GNOME Bugzilla – Bug 124514
Backspace removes base-character with combining-character
Last modified: 2004-12-22 21:47:04 UTC
- Type a Persian/Arabic text in any gnome app, like gedit. sample: "سلام" - Put a combining Persian/Arabic character at the end of it. like: "ِ" - Now press [BackSpace] key; The combining character, and it's previus character will be deleted. The sample will be: "سلا" then. In Persian/Arabic writing and typesetting, [BackSpace] only removes the combining character, not anything else. It's very important for Persian/Arabic input.
*** This bug has been marked as a duplicate of 119891 ***
The patch below make pango not to delete arabic marks with their base. It just sets log_attr.is_cursor_position TRUE, for arabic marks.

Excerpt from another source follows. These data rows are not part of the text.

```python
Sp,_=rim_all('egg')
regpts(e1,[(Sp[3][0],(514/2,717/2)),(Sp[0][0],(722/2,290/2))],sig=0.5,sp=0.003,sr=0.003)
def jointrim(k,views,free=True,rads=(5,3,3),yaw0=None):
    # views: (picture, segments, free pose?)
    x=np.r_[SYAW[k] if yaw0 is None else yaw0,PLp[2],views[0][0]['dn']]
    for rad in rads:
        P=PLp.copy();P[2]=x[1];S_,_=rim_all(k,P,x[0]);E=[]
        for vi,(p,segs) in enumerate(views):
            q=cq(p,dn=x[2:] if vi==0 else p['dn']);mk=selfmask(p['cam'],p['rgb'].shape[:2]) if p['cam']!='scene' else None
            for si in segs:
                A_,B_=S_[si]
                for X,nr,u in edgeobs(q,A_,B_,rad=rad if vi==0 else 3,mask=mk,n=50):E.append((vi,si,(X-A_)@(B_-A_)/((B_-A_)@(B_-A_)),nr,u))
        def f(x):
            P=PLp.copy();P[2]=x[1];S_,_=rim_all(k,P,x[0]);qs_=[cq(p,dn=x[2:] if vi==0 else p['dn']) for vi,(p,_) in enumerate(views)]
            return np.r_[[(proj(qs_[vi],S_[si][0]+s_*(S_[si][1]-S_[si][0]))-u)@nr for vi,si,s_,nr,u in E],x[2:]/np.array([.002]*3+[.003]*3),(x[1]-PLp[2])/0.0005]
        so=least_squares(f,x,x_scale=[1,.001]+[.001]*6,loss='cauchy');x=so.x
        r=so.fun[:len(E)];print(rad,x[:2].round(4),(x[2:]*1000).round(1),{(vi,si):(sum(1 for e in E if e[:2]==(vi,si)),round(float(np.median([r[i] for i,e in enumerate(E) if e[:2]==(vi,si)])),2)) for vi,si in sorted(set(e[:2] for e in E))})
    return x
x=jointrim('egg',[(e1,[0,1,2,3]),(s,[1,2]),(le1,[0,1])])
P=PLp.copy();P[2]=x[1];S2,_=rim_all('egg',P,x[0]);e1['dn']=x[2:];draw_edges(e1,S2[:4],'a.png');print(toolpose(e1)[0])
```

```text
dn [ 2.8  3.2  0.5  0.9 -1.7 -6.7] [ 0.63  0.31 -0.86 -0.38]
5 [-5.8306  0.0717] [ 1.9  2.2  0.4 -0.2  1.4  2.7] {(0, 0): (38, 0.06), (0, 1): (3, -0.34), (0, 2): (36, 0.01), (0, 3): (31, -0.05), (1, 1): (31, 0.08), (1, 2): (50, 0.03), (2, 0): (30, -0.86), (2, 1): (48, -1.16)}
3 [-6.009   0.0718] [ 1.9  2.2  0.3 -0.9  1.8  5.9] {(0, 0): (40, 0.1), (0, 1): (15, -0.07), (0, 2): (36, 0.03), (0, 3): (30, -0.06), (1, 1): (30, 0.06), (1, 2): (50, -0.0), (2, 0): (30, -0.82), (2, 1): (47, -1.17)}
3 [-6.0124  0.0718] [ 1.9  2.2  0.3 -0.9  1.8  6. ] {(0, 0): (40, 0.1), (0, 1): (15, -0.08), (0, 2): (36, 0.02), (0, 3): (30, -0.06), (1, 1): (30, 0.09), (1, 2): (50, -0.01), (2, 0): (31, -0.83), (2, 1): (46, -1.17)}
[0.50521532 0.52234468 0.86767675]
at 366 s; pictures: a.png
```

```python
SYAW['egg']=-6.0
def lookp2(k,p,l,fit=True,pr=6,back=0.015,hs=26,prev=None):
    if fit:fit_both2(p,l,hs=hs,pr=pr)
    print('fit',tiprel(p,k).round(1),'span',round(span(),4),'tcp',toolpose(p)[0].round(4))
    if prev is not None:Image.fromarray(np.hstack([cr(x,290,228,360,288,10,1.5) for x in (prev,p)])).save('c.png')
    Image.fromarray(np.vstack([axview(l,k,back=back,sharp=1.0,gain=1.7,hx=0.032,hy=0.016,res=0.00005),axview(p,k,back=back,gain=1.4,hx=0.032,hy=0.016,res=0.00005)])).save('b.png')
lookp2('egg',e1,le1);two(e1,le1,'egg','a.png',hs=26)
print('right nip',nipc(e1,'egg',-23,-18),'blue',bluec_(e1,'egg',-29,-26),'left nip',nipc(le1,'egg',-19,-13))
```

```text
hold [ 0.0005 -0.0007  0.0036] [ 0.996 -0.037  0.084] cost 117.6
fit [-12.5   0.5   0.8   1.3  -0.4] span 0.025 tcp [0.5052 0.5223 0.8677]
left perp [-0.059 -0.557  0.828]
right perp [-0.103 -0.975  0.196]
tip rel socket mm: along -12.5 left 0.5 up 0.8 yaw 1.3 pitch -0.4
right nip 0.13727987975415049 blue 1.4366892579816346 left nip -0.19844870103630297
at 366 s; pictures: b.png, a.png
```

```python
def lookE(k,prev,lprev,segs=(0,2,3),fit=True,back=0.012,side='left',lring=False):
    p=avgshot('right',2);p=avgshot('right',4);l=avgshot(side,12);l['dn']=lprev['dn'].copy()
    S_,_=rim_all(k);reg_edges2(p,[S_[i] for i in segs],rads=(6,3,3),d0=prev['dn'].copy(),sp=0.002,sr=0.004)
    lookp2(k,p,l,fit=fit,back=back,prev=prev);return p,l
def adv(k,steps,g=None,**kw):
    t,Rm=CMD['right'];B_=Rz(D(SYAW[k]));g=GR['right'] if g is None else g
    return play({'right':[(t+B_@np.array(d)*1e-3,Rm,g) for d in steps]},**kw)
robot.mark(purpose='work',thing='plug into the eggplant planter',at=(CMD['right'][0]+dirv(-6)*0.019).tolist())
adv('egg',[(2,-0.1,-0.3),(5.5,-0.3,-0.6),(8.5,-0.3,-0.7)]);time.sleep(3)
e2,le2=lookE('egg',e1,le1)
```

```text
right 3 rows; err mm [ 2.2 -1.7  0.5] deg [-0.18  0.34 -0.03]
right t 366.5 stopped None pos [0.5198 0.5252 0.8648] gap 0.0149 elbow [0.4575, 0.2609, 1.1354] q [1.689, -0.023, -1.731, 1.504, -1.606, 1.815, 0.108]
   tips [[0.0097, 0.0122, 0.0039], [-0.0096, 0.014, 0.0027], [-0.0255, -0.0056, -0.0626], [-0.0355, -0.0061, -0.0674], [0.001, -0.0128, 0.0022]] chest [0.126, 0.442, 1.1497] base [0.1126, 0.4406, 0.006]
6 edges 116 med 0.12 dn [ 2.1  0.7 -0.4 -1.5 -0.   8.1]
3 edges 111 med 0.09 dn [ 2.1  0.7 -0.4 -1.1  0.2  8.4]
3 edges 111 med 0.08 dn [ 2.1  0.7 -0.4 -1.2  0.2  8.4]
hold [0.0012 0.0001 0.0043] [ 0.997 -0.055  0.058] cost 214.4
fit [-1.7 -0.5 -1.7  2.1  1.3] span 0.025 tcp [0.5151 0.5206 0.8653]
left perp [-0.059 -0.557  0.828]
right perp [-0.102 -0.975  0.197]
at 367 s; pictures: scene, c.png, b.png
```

Created attachment 23598 [details] [review] Not to delete Arabic marks with their base
Pango-1.3 has backspace_deletes_character, in PangoLogAttr the correct change is to make GtkEntry and GtkTextView respect that (And note this bug is resolved as a duplicate of a different bug)
Dear Owen, For arabic marks the is_cursor_position have to be TRUE. Because, when an arabic mark character is entered, they want the cursor to trace the marks too, not only the bases. In other words, (to complete this bug,) now pango-1.3 1- doesn't place the cursor for marks and place the cursor just for bases and, 2- it deletes marks with their bases. So, I think making is_cursor_position TRUE is right for arabic, and when is_cursor_position is made true the backspace_deletes_character is made true, implicitly. Best Regards
Soheil, If you read Owen's comment again, it's a bug in Gtk now that does not support (honor) backspace_deletes_character. And no, I'm not sure if Arabic marks should have cursor_position, but yes, that's the way the other OS handles it. Roozbeh?
Behdad, By my comment, implicitly, I mean that pango should handle that. So, I complete my comment: Pango has functions, providing cursor position of the given character index ( (.*)index_to_(x|pos) ) and some of them are using the log_attr values ( e.g. is_cursor_position ) to get the position of the given character index, so I think that Pango should handle such this thing not GTK. Owen? Best Regards
For most languages, you really don't want a cursor position before marks / within clusters. So the backspace_deletes_character logical attribute is needed. And backspace_deletes_character is implemented in Pango, but its the GTK+ code that needs to pay attention to it. I don't know what the correct behavior is for Arabic where the marks indicate vowels rather than modifying the base character. My concerns about putting a cursor position between the vowel mark and base character are the following: - Pango's handling of cursor positioning is very simple - the cursor just linearly advances through the cluster for each cursor position within it. I'm not sure it will be clear to the user what is going on without a fancier display of the cursor. - If the extra cursor position is there, the user is given many more ways of creating invalid combinations of mark without base character, and that will increase user confusion. Let's get the backspace_deletes_character working for GTK+-2.3.3, see how Arabic-script users like it, and then consider whether we actually want to add extra cursor positions.
Setting is_cursor_position is necessary for dotted-circle representation of combining-marks. Suppose you've a Unicode string such as: logicalOrder = [U+0627 U+064B U+064C] according to dotted-circle rule of Unicode standard this string should be displayed visually as (G+XXXX = glyph of U+XXXX): visualOrder = [G+06CC G+064C G+0627 G+064B] Pango compute Logical Attributes for logicalOrder and there is no way other than setting the is_cursor_position of U+064C to indicate there is a cursor stop before the G+06CC
Mehran, Seems like a good thing not to be able to stop before the implicit dotted circle :).